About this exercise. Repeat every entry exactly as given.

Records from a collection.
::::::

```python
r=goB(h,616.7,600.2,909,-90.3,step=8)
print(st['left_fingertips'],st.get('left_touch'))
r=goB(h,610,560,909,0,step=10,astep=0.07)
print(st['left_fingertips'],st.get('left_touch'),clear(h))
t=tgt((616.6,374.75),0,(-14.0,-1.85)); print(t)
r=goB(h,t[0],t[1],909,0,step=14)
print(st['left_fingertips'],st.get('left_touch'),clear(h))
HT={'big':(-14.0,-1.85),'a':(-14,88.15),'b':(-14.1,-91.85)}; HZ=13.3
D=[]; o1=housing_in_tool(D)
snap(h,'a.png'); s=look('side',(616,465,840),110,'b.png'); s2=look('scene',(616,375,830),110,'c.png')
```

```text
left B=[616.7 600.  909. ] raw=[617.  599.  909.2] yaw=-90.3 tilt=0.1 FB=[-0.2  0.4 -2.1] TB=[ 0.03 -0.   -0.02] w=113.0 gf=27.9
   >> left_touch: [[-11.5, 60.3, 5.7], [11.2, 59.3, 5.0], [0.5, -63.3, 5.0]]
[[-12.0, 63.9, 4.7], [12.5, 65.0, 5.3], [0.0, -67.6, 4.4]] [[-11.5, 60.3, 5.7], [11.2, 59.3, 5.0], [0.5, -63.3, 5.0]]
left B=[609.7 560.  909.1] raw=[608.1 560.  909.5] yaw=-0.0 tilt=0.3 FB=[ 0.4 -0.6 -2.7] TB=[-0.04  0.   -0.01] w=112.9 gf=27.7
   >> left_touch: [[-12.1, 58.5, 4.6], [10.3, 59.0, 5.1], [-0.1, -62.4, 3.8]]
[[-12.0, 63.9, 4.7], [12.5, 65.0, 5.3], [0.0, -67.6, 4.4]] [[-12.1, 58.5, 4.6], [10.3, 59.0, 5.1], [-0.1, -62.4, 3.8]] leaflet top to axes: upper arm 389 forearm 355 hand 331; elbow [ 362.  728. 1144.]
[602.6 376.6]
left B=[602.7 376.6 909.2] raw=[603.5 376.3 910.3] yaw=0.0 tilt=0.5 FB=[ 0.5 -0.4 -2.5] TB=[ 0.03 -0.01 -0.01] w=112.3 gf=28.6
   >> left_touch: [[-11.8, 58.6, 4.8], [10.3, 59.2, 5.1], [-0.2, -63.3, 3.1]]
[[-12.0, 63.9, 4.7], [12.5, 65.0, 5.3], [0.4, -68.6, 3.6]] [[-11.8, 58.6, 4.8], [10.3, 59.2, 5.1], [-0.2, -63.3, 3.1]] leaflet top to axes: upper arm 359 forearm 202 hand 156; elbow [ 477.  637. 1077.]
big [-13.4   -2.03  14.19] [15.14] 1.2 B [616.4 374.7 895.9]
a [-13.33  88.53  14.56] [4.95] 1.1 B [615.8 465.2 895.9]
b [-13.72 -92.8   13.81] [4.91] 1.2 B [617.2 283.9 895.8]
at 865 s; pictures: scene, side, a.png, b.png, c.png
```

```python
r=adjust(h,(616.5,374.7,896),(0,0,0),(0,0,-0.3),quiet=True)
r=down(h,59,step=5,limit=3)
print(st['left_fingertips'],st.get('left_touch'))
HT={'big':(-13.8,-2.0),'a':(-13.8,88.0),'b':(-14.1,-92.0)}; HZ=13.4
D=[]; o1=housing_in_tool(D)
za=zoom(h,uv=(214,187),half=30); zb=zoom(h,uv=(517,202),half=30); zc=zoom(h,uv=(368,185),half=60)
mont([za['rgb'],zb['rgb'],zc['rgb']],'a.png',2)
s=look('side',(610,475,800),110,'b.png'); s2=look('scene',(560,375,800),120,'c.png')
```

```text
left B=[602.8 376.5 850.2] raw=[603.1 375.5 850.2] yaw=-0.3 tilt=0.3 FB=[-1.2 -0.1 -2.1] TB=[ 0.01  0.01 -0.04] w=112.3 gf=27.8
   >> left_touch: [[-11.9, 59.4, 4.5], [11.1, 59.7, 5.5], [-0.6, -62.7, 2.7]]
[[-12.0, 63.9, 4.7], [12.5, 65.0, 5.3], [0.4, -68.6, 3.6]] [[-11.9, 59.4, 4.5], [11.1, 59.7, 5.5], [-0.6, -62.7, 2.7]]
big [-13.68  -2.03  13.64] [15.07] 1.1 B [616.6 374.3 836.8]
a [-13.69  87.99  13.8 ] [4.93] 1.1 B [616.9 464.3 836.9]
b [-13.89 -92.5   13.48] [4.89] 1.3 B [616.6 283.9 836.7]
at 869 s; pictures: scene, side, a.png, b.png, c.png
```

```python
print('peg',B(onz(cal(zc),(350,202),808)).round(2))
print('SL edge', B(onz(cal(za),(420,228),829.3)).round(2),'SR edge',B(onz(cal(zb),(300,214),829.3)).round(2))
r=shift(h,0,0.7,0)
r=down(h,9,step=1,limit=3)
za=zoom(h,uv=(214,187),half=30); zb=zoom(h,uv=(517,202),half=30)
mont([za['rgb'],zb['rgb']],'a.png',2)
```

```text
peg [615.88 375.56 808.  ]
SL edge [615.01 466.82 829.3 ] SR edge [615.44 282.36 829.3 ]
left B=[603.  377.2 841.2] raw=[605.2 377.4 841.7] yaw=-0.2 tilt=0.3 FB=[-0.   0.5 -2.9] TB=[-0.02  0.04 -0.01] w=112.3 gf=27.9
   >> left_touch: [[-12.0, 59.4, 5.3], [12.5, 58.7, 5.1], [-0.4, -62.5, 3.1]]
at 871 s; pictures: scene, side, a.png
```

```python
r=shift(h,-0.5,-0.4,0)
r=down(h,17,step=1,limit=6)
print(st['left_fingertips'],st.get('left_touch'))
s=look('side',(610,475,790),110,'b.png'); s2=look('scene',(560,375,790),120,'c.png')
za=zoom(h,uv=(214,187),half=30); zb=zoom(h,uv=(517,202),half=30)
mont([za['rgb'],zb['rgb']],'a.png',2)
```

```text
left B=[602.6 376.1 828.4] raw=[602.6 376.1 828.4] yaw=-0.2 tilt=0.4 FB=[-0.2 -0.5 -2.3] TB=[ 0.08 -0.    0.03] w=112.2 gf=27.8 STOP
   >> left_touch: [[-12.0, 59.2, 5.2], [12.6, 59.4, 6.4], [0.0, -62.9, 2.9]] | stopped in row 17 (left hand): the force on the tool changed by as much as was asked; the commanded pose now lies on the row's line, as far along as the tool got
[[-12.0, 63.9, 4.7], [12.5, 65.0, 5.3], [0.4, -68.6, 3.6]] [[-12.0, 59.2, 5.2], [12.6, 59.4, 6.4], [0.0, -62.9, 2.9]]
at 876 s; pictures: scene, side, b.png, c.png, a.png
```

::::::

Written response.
```python
r=goB(h,616.7,600.2,909,-90.3,step=8)
print(st['left_fingertips'],st.get('left_touch'))
r=goB(h,610,560,909,0,step=10,astep=0.07)
print(st['left_fingertips'],st.get('left_touch'),clear(h))
t=tgt((616.6,374.75),0,(-14.0,-1.85)); print(t)
r=goB(h,t[0],t[1],909,0,step=14)
print(st['left_fingertips'],st.get('left_touch'),clear(h))
HT={'big':(-14.0,-1.85),'a':(-14,88.15),'b':(-14.1,-91.85)}; HZ=13.3
D=[]; o1=housing_in_tool(D)
snap(h,'a.png'); s=look('side',(616,465,840),110,'b.png'); s2=look('scene',(616,375,830),110,'c.png')
```

```text
left B=[616.7 600.  909. ] raw=[617.  599.  909.2] yaw=-90.3 tilt=0.1 FB=[-0.2  0.4 -2.1] TB=[ 0.03 -0.   -0.02] w=113.0 gf=27.9
   >> left_touch: [[-11.5, 60.3, 5.7], [11.2, 59.3, 5.0], [0.5, -63.3, 5.0]]
[[-12.0, 63.9, 4.7], [12.5, 65.0, 5.3], [0.0, -67.6, 4.4]] [[-11.5, 60.3, 5.7], [11.2, 59.3, 5.0], [0.5, -63.3, 5.0]]
left B=[609.7 560.  909.1] raw=[608.1 560.  909.5] yaw=-0.0 tilt=0.3 FB=[ 0.4 -0.6 -2.7] TB=[-0.04  0.   -0.01] w=112.9 gf=27.7
   >> left_touch: [[-12.1, 58.5, 4.6], [10.3, 59.0, 5.1], [-0.1, -62.4, 3.8]]
[[-12.0, 63.9, 4.7], [12.5, 65.0, 5.3], [0.0, -67.6, 4.4]] [[-12.1, 58.5, 4.6], [10.3, 59.0, 5.1], [-0.1, -62.4, 3.8]] leaflet top to axes: upper arm 389 forearm 355 hand 331; elbow [ 362.  728. 1144.]
[602.6 376.6]
left B=[602.7 376.6 909.2] raw=[603.5 376.3 910.3] yaw=0.0 tilt=0.5 FB=[ 0.5 -0.4 -2.5] TB=[ 0.03 -0.01 -0.01] w=112.3 gf=28.6
   >> left_touch: [[-11.8, 58.6, 4.8], [10.3, 59.2, 5.1], [-0.2, -63.3, 3.1]]
[[-12.0, 63.9, 4.7], [12.5, 65.0, 5.3], [0.4, -68.6, 3.6]] [[-11.8, 58.6, 4.8], [10.3, 59.2, 5.1], [-0.2, -63.3, 3.1]] leaflet top to axes: upper arm 359 forearm 202 hand 156; elbow [ 477.  637. 1077.]
big [-13.4   -2.03  14.19] [15.14] 1.2 B [616.4 374.7 895.9]
a [-13.33  88.53  14.56] [4.95] 1.1 B [615.8 465.2 895.9]
b [-13.72 -92.8   13.81] [4.91] 1.2 B [617.2 283.9 895.8]
at 865 s; pictures: scene, side, a.png, b.png, c.png
```

```python
r=adjust(h,(616.5,374.7,896),(0,0,0),(0,0,-0.3),quiet=True)
r=down(h,59,step=5,limit=3)
print(st['left_fingertips'],st.get('left_touch'))
HT={'big':(-13.8,-2.0),'a':(-13.8,88.0),'b':(-14.1,-92.0)}; HZ=13.4
D=[]; o1=housing_in_tool(D)
za=zoom(h,uv=(214,187),half=30); zb=zoom(h,uv=(517,202),half=30); zc=zoom(h,uv=(368,185),half=60)
mont([za['rgb'],zb['rgb'],zc['rgb']],'a.png',2)
s=look('side',(610,475,800),110,'b.png'); s2=look('scene',(560,375,800),120,'c.png')
```

```text
left B=[602.8 376.5 850.2] raw=[603.1 375.5 850.2] yaw=-0.3 tilt=0.3 FB=[-1.2 -0.1 -2.1] TB=[ 0.01  0.01 -0.04] w=112.3 gf=27.8
   >> left_touch: [[-11.9, 59.4, 4.5], [11.1, 59.7, 5.5], [-0.6, -62.7, 2.7]]
[[-12.0, 63.9, 4.7], [12.5, 65.0, 5.3], [0.4, -68.6, 3.6]] [[-11.9, 59.4, 4.5], [11.1, 59.7, 5.5], [-0.6, -62.7, 2.7]]
big [-13.68  -2.03  13.64] [15.07] 1.1 B [616.6 374.3 836.8]
a [-13.69  87.99  13.8 ] [4.93] 1.1 B [616.9 464.3 836.9]
b [-13.89 -92.5   13.48] [4.89] 1.3 B [616.6 283.9 836.7]
at 869 s; pictures: scene, side, a.png, b.png, c.png
```

```python
print('peg',B(onz(cal(zc),(350,202),808)).round(2))
print('SL edge', B(onz(cal(za),(420,228),829.3)).round(2),'SR edge',B(onz(cal(zb),(300,214),829.3)).round(2))
r=shift(h,0,0.7,0)
r=down(h,9,step=1,limit=3)
za=zoom(h,uv=(214,187),half=30); zb=zoom(h,uv=(517,202),half=30)
mont([za['rgb'],zb['rgb']],'a.png',2)
```

```text
peg [615.88 375.56 808.  ]
SL edge [615.01 466.82 829.3 ] SR edge [615.44 282.36 829.3 ]
left B=[603.  377.2 841.2] raw=[605.2 377.4 841.7] yaw=-0.2 tilt=0.3 FB=[-0.   0.5 -2.9] TB=[-0.02  0.04 -0.01] w=112.3 gf=27.9
   >> left_touch: [[-12.0, 59.4, 5.3], [12.5, 58.7, 5.1], [-0.4, -62.5, 3.1]]
at 871 s; pictures: scene, side, a.png
```

```python
r=shift(h,-0.5,-0.4,0)
r=down(h,17,step=1,limit=6)
print(st['left_fingertips'],st.get('left_touch'))
s=look('side',(610,475,790),110,'b.png'); s2=look('scene',(560,375,790),120,'c.png')
za=zoom(h,uv=(214,187),half=30); zb=zoom(h,uv=(517,202),half=30)
mont([za['rgb'],zb['rgb']],'a.png',2)
```

```text
left B=[602.6 376.1 828.4] raw=[602.6 376.1 828.4] yaw=-0.2 tilt=0.4 FB=[-0.2 -0.5 -2.3] TB=[ 0.08 -0.    0.03] w=112.2 gf=27.8 STOP
   >> left_touch: [[-12.0, 59.2, 5.2], [12.6, 59.4, 6.4], [0.0, -62.9, 2.9]] | stopped in row 17 (left hand): the force on the tool changed by as much as was asked; the commanded pose now lies on the row's line, as far along as the tool got
[[-12.0, 63.9, 4.7], [12.5, 65.0, 5.3], [0.4, -68.6, 3.6]] [[-12.0, 59.2, 5.2], [12.6, 59.4, 6.4], [0.0, -62.9, 2.9]]
at 876 s; pictures: scene, side, b.png, c.png, a.png
```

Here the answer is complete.